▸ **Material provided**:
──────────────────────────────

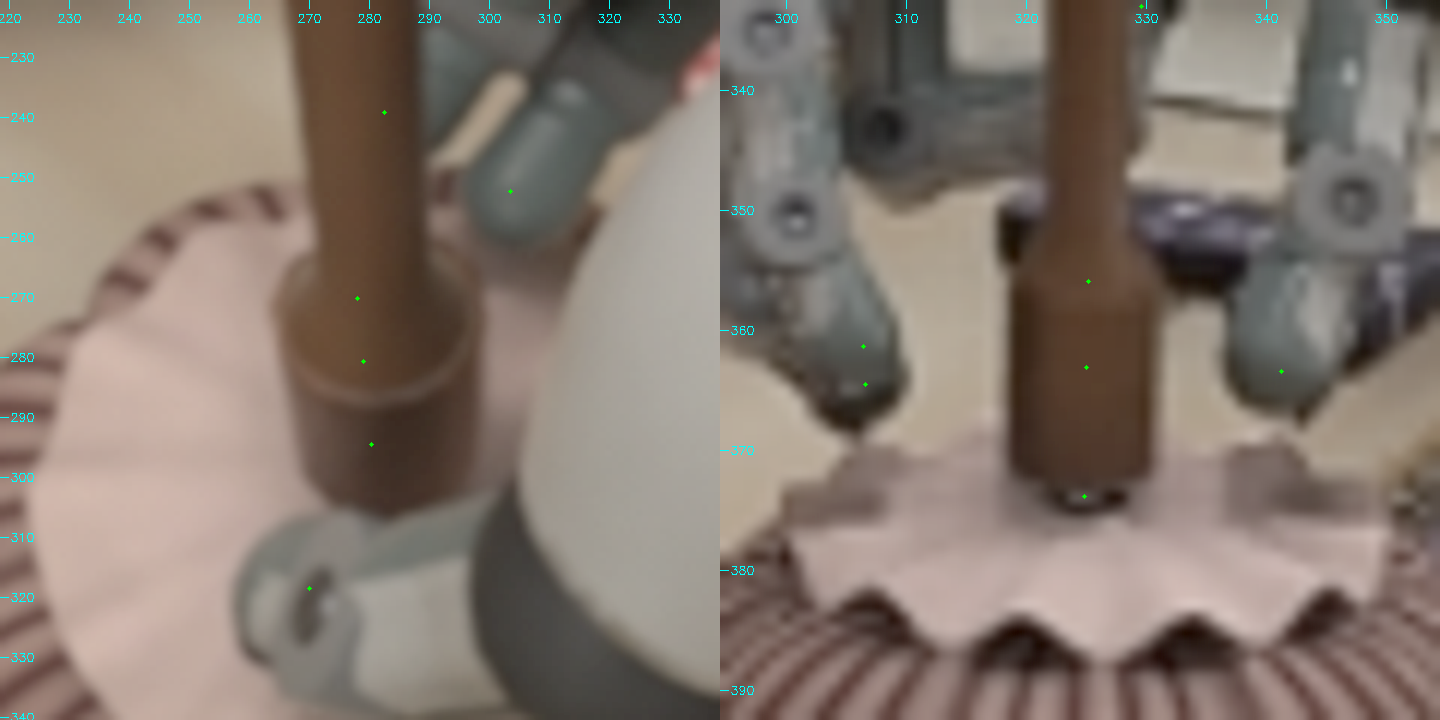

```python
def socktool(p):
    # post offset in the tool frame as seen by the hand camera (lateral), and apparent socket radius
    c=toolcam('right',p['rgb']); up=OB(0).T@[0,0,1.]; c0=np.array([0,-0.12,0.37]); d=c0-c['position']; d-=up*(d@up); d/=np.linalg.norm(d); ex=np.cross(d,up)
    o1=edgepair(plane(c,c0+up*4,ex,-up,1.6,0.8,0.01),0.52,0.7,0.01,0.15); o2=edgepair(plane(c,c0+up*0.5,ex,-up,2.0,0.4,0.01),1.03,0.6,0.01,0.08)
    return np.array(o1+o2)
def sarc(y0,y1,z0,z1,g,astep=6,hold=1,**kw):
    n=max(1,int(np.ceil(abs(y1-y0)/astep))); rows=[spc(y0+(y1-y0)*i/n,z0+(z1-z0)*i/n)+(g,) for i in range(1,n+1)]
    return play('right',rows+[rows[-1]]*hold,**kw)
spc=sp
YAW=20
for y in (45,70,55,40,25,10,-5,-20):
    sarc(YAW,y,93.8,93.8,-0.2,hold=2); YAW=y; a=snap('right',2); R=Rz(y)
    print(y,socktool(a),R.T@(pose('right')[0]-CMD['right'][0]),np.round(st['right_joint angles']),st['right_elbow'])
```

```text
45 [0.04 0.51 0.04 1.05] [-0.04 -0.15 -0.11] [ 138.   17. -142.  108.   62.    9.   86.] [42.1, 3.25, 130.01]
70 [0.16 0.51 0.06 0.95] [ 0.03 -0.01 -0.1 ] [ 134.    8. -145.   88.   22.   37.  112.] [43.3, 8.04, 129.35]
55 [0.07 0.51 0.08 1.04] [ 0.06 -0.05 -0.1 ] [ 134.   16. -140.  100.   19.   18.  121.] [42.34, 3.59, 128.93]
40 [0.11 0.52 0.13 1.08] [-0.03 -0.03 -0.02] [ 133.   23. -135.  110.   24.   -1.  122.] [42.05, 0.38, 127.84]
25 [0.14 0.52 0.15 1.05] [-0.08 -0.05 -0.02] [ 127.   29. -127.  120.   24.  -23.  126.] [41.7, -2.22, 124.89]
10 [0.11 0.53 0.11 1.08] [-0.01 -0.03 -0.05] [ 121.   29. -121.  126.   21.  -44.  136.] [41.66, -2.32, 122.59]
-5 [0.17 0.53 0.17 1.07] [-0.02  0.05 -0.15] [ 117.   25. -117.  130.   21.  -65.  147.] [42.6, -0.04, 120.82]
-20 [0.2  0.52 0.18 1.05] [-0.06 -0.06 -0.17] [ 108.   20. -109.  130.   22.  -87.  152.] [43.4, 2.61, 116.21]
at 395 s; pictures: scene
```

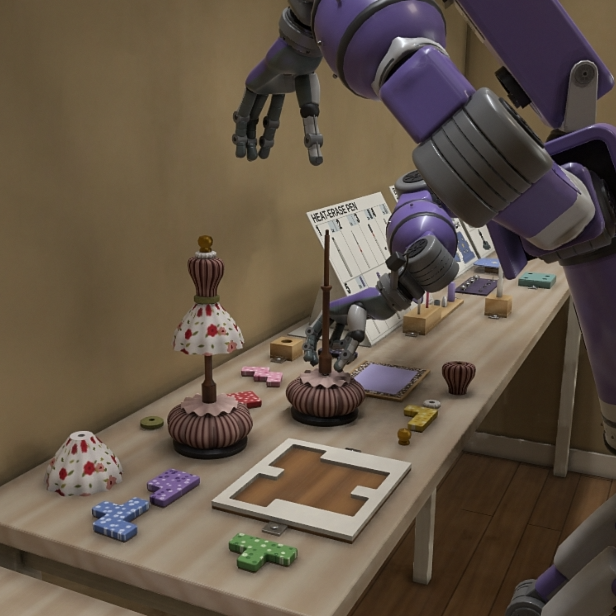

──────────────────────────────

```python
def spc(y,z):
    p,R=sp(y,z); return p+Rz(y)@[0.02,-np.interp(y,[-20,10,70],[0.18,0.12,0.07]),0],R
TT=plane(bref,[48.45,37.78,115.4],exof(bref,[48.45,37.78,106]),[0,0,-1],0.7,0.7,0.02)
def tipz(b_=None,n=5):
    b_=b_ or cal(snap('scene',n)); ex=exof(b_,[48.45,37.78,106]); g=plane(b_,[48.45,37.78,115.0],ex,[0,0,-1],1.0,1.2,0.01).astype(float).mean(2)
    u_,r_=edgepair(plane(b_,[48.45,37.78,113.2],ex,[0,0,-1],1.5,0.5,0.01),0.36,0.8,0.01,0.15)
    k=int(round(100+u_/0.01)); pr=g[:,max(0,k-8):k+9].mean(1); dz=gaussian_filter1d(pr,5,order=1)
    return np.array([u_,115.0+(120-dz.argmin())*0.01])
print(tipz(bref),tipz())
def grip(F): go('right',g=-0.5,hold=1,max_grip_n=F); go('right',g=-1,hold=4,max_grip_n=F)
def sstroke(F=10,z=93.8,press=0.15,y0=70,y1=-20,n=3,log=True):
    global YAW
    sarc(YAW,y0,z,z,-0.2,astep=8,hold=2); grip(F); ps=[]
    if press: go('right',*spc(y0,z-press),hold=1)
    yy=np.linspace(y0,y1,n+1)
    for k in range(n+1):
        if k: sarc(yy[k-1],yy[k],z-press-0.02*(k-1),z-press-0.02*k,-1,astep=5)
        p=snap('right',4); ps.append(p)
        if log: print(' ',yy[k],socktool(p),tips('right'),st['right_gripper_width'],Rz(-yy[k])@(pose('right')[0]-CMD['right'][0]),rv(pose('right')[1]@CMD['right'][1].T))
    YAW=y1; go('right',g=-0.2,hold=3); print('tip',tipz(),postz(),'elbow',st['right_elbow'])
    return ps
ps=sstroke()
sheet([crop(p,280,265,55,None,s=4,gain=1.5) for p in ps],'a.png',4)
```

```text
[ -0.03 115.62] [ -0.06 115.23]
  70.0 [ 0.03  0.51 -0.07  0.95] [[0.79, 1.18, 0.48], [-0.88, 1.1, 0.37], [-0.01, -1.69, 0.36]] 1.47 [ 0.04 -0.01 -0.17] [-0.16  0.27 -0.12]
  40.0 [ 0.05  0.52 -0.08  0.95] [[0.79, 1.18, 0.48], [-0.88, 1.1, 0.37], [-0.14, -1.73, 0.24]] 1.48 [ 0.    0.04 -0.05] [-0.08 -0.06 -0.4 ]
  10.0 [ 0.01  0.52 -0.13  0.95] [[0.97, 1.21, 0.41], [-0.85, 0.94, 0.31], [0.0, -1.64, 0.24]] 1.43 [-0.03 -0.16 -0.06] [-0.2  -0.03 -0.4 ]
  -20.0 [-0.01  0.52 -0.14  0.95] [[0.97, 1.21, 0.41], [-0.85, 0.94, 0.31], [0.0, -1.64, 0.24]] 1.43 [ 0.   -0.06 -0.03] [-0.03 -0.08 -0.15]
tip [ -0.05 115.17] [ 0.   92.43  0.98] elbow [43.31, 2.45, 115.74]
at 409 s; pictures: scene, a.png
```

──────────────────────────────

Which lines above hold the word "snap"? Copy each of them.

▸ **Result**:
    sarc(YAW,y,93.8,93.8,-0.2,hold=2); YAW=y; a=snap('right',2); R=Rz(y)
    b_=b_ or cal(snap('scene',n)); ex=exof(b_,[48.45,37.78,106]); g=plane(b_,[48.45,37.78,115.0],ex,[0,0,-1],1.0,1.2,0.01).astype(float).mean(2)
        p=snap('right',4); ps.append(p)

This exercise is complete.